Another unique design feature of the Fairmile B was that with forty-eight hours notice each boat could be reconfigured to serve in a different role. Fitted with steel strips and tapped holes to ease equipment swaps, weapons and specialist gear such as torpedo tubes, mines, depth charges, and guns could be quickly stripped and attached to the boat. In two days, a Fairmile could have its weapons and equipment reconfigured to serve as an escort, minesweeper, minelayer, navigation leader, coastal raider, patrol boat, ambulance or rescue launch. "Armament consisted of three 20mm Oerlikon guns, mounted forward, aft and amidships; two .303 machine-guns; and 20 depth charges of 300 lb each, including eight fitted for the "Y-gun" thrower. Small arms for the crew were one 9mm Sten submachine gun; two .303 rifles; three .45 revolvers. Each boat was equipped with sonar, radar and WIT."
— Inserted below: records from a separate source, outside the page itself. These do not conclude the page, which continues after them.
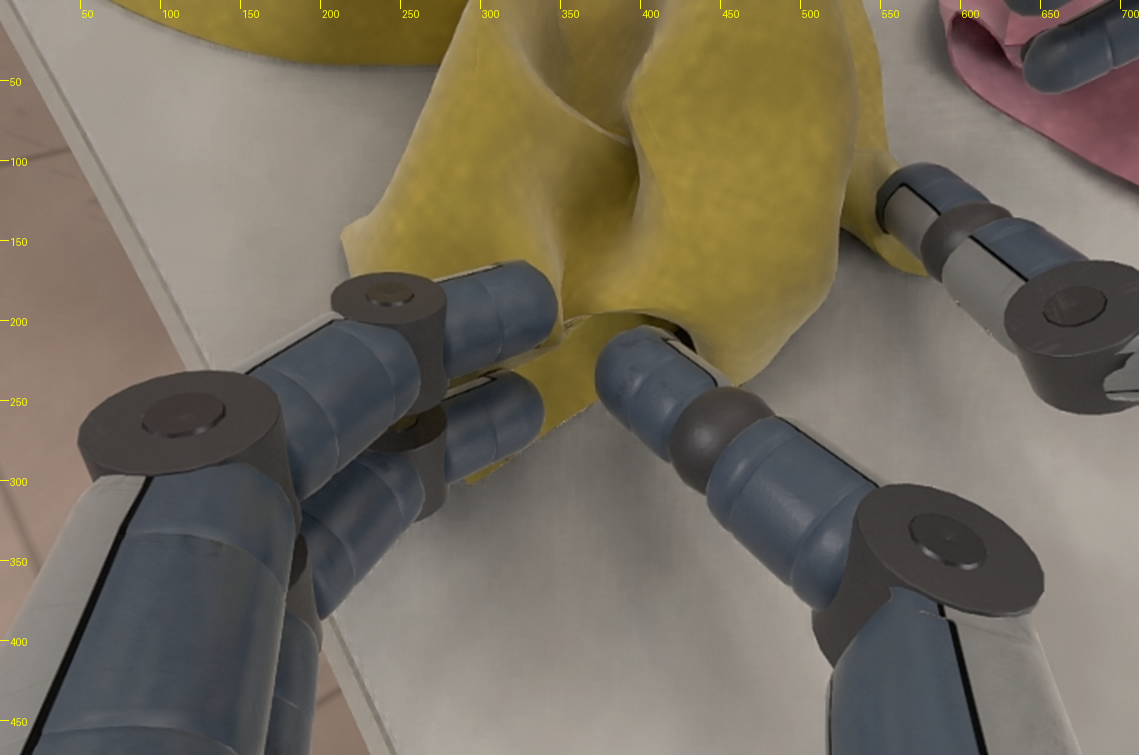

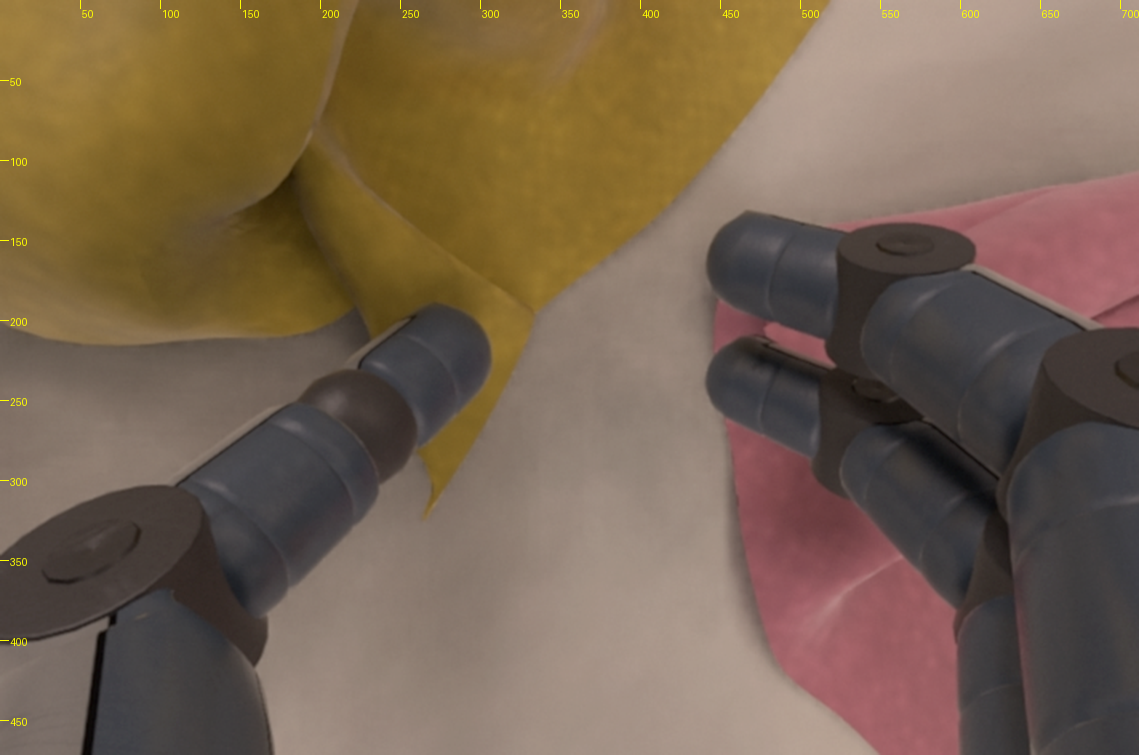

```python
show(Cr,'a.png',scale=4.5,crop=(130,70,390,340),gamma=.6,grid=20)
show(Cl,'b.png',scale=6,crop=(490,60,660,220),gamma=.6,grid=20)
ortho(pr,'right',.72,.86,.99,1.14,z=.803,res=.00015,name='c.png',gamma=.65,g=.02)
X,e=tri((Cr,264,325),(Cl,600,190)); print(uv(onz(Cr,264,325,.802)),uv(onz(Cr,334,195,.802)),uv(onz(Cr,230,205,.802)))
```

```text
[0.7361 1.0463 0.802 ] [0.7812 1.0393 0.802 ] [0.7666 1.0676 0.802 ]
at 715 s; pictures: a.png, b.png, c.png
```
The first thirty-six Canadian Fairmile B type were designated and painted up as CML 01-36 (coastal motor launch).

Although listed as being built by Greavette Boats Ltd. of Gravenhurst, Ontario, Q056, along with Q055, was subcontracted and commissioned at Sachau Marine Construction Limited at Humber Bay, Mimico.

== Fairmile flotillas ==

Affectionately known as the little ships, little fighting ships, or Q-boats by their crews, during the Second World War the Fairmile B motor launches of the RCN played a vital role escorting shipping along the St. Lawrence River, in the Gulf of St. Lawrence, and between Newfoundland and the mainland of Canada. Regularly deployed in flotillas of six The Little Ships relieved larger escort craft urgently needed elsewhere by carrying out anti-submarine patrols, port defence and rescue duties. Based out of shore establishments on the St. Lawrence River, Halifax, Saint John, Shelburne, Sydney and on the West Coast; at sea the RCN Fairmile Fleets were accompanied by two "mother ships" HMCS Preserver (F94) and HMCS Provider (F100) providing fresh water, fuel and medical services.

== Operational history ==
While she flew the White Ensign, ML Q056 was not a commissioned ship of the RCN, but was rather listed as a tender to escort depot ship HMCS Sambro. In December 1944, Q056 was listed as part of the RCN North-West Atlantic Command Gaspé Force (Administered by N.O. i/c., Gaspé), 71st Motor Launch Flotilla with her captain Lt James Raoul Jenner, (RCNVR) listed as the Senior Officer of the flotilla. After the war, sold to Creole Petroleum Corporation, Venezuela in 1945 and renamed Esso Ayacucho. She was broken up in 1957.